Gardiner, known in classical circles for founding and directing the English Baroque Soloists and Monteverdi Choir (among other historically informed ensembles), states early on that his book is more a “portrait” than a conventional biography (hence the subtitle). The bulk of his text is devoted to Bach’s liturgical choral works, particularly the church cantatas and the Passions. The great Bach instrumentals — the Goldberg Variations, the Art of Fugue, the Brandenberg Concertos and so on — are mentioned in passing if mentioned at all.

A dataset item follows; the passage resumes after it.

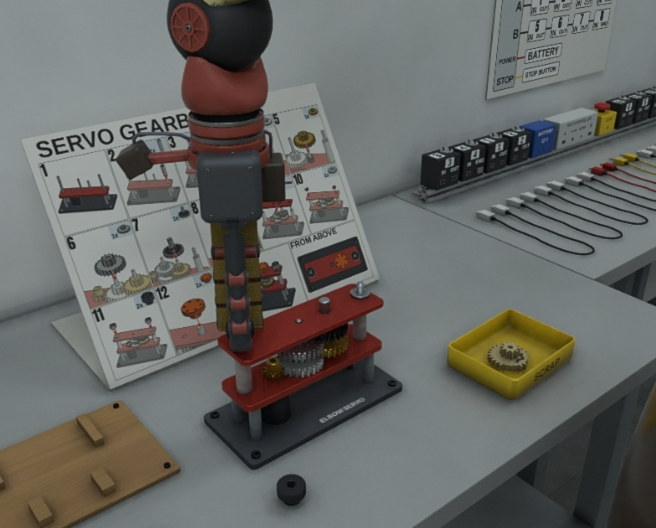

What we get instead is a broad retelling of Bach’s life story illustrated through choral music: his own days as a choirboy, his work as a cantor and organist, and ultimately as the composer of dozens of liturgical and secular cantatas, the St. John and St. Matthew Passions and the Mass in B Minor. It’s hard to fault Gardiner for limiting the book’s scope; entries in the BWV catalogue number in the thousands, and any worthwhile examination subsequently has to either zero in on a select few works or merely mention the standouts in passing.
It’s also here that we can surmise the reasons for Gardiner’s semi-autobiographical first chapter. He opens with stories from his childhood — singing Bach motets with his siblings and growing up alongside one of two surviving portraits painted during Bach’s lifetime — recounts how he first came to conduct the choral works, and describes his interest in historically informed performance, which eventually led to the founding of the English Baroque Soloists and Monteverdi Choir and, later, the Orchestre Revolutionnaire et Romantique. The chapter is light and engaging — the maestro’s memoirs, should he opt to publish any, will be a delightful read — and he manages to explain his own lifelong connection to Johann Sebastian Bach without his own presence becoming gratuitous.
The real point of the autobiographical notes really crystallizes later, as Gardiner delves into specific compositions. He often discusses the structure of the music, potential issues or challenges for musicians, singers and conductors, or recounts anecdotes from the EBS/MC 2000 cantata pilgrimage (the choir and orchestra performed each of the liturgical cantatas in different churches on the Sundays for which they were written). By providing a brief description of his own experience, Gardiner is in essence saying early on that he’s qualified to write this book. (It works: his occasional personal interjections fit into the narrative far more seamlessly than, say, Eric Siblin’s in The Cello Suites.)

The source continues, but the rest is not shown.